Both sons have an affliction of their hearts—their hearts are turned toward themselves rather than outward toward love of God and love of each other. The same affliction that shapes the world in which we live right now. But the cure begins small—one heart at a time. In our own hearts. As former Archbishop of Canterbury Rowan Williams states:

It is not that I have a long journey to undertake in order to get to God, but that I have a long journey to my own reality. It is my heart, the centre or source of my own being, that is furthest away from my surface mind and feelings, and pilgrimage is always a travelling to where I am. . . . God is not merely, like the Prodigal’s Son’s father, on the way to us: he is there at the heart. Or: he travels to meet himself in what is always other, eager to recognize his own joy and beauty in the distinctness of what is not God’s self. However we put it—there are countless ways—God’s loving kindness is there ahead of us. Forgiveness is never a matter of persuading God of something but of discovering for myself that there is no distance to be crossed, except that longest journey to that which gives truth and reality to my very self.


What if we heard this story as a story of gratitude for unearned forgiveness?
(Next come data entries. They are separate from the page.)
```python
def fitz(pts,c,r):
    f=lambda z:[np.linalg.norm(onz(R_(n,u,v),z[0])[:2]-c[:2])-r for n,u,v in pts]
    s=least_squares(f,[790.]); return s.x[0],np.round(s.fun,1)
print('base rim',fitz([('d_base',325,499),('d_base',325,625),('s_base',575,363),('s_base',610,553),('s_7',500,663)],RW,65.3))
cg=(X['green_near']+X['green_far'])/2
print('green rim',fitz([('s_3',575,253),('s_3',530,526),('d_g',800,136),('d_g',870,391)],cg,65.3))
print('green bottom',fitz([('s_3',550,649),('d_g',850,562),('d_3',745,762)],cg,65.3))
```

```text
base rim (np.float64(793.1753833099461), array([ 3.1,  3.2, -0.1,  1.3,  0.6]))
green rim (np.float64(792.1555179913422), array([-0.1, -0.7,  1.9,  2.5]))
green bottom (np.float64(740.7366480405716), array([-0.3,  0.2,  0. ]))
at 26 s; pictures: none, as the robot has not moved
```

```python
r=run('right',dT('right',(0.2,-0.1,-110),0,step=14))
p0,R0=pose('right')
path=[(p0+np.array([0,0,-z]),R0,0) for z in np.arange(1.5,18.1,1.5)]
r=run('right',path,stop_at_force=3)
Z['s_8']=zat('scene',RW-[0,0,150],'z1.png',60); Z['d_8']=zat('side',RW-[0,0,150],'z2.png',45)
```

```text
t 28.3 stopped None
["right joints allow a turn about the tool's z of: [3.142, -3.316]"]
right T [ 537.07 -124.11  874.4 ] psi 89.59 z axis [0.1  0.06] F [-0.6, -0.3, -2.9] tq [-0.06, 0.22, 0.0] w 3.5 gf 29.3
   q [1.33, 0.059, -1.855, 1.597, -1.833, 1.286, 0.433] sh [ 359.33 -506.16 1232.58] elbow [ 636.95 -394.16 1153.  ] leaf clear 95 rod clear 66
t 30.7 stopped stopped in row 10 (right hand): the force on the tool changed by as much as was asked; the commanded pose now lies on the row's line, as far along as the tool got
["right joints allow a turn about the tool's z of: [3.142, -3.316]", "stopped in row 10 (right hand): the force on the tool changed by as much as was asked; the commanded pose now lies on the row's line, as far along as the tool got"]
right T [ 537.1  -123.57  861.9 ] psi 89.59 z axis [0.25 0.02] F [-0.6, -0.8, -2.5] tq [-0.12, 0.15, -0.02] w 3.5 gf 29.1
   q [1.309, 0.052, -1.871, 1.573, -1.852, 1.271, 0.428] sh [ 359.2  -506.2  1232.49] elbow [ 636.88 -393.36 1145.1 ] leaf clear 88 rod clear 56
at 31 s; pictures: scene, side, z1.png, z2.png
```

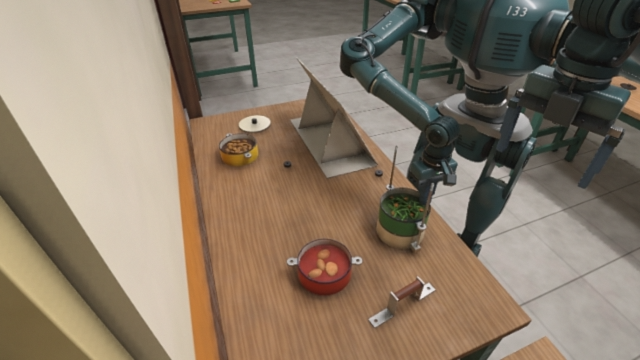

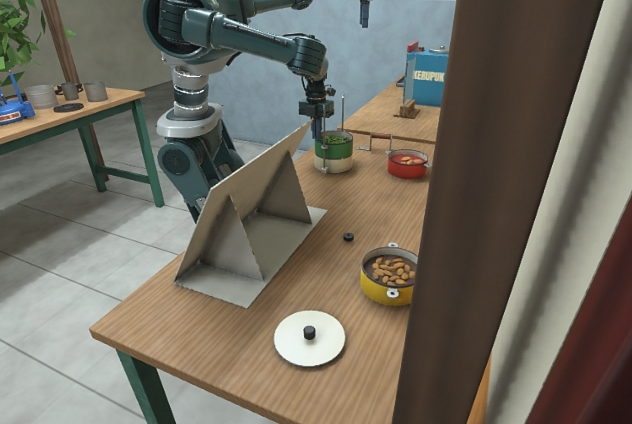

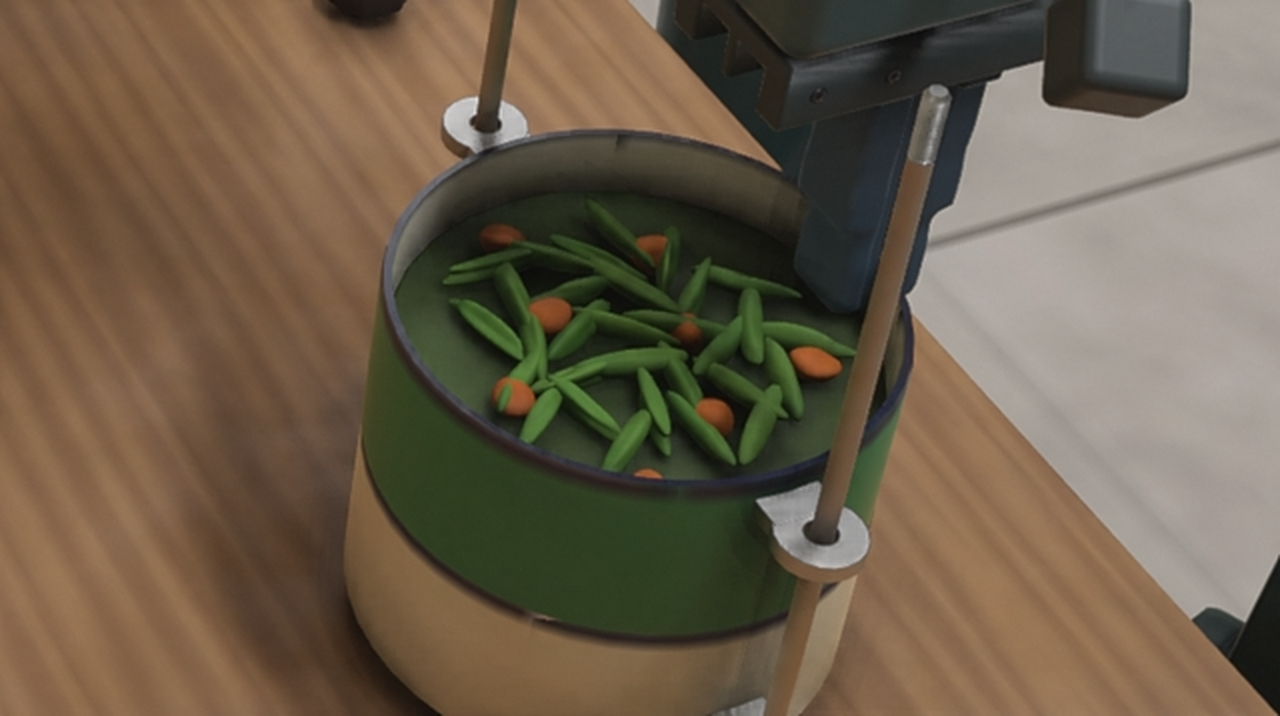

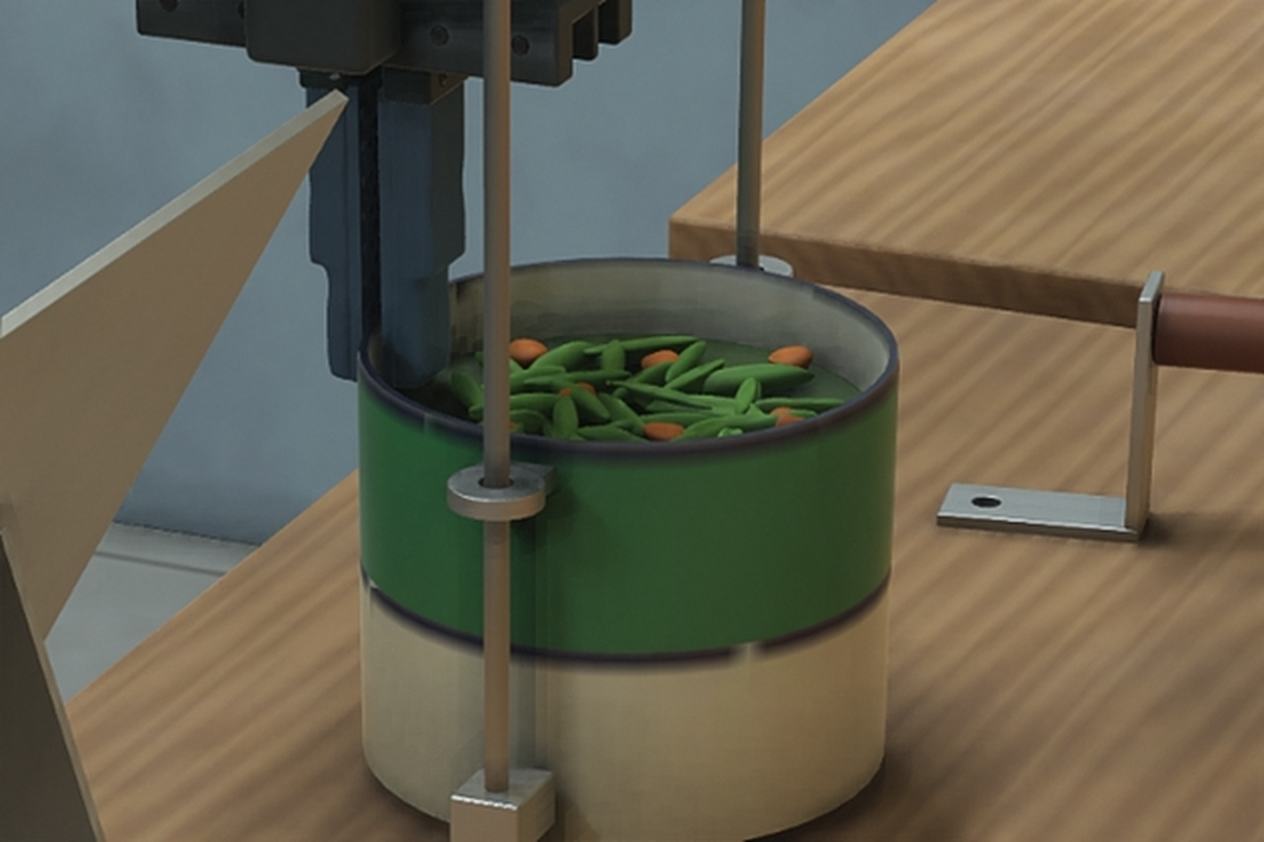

What if we paid attention to the JOY that the finder expresses in each of those three parables, instead of focusing on the bitter whispers of others who expect God to balance out punishment to everyone else on some great heavenly balance sheet so that they can feel better about themselves?

Some of us identify with the younger brother: we have all done thoughtless things. Some of us identify with the father, especially if we have ever thought we lost someone or something precious only to have the joy of restoration take the place of our anticipatory grief. Some of us identify with the older brother, and resent the heck out of anyone who gets a second chance when we think they don’t deserve it.

As you know, I have also been including poetry in our adult forum classes, and while doing my reading, I discovered what is considered to be one of the shortest poems in the English language, so short its title is longer than the poem itself. It is attributed to George MacDonald, called “The Shortest and Sweetest of Songs.” Here it is:

Come.
Home.

As we prepare for the easing of restrictions from these long months of COVID precautions, I hope you hear the promise of the two most beautiful words that lie under our gospel selection from Luke. Those two words were probably in the heart of the father every day his son was gone.


Those two words also have a very practical component in our church life right now, too. As we find a new normal, rather than mourn or resent what we’ve done without, let’s return stronger and more resolute than ever to holding fast to these precious relationships that feed us. Let’s join hands, and give thanks for the amazing grace of those two words: Come Home. Let’s say them to each other, and invite those we know into the warmth and welcome of this place and the knowledge and love of God in Christ.

But as we look over the long journey of the last two years, even when we have felt isolated or alone, remember that God has been beside you, supporting you and reminding you of the abundant, tender care God lavishes upon us, in times of joy and also, even though we might need to reach through the anxiety or numbness, in times of trial.

And all along, we have each other. And as long as we have that, we can hold fast to each other, and return to living into ways old and new that we remain bound within each others’ lives.

Come as you are. Come home to yourself, and the amazing gift of God’s grace and mercy that upholds each and every one of us no matter our circumstances.

Come home.



Preached at the March 26 505 and the March 27 10:30am Eucharist (in person and online) at St. Martin's Episcopal Church in Ellisville, MO.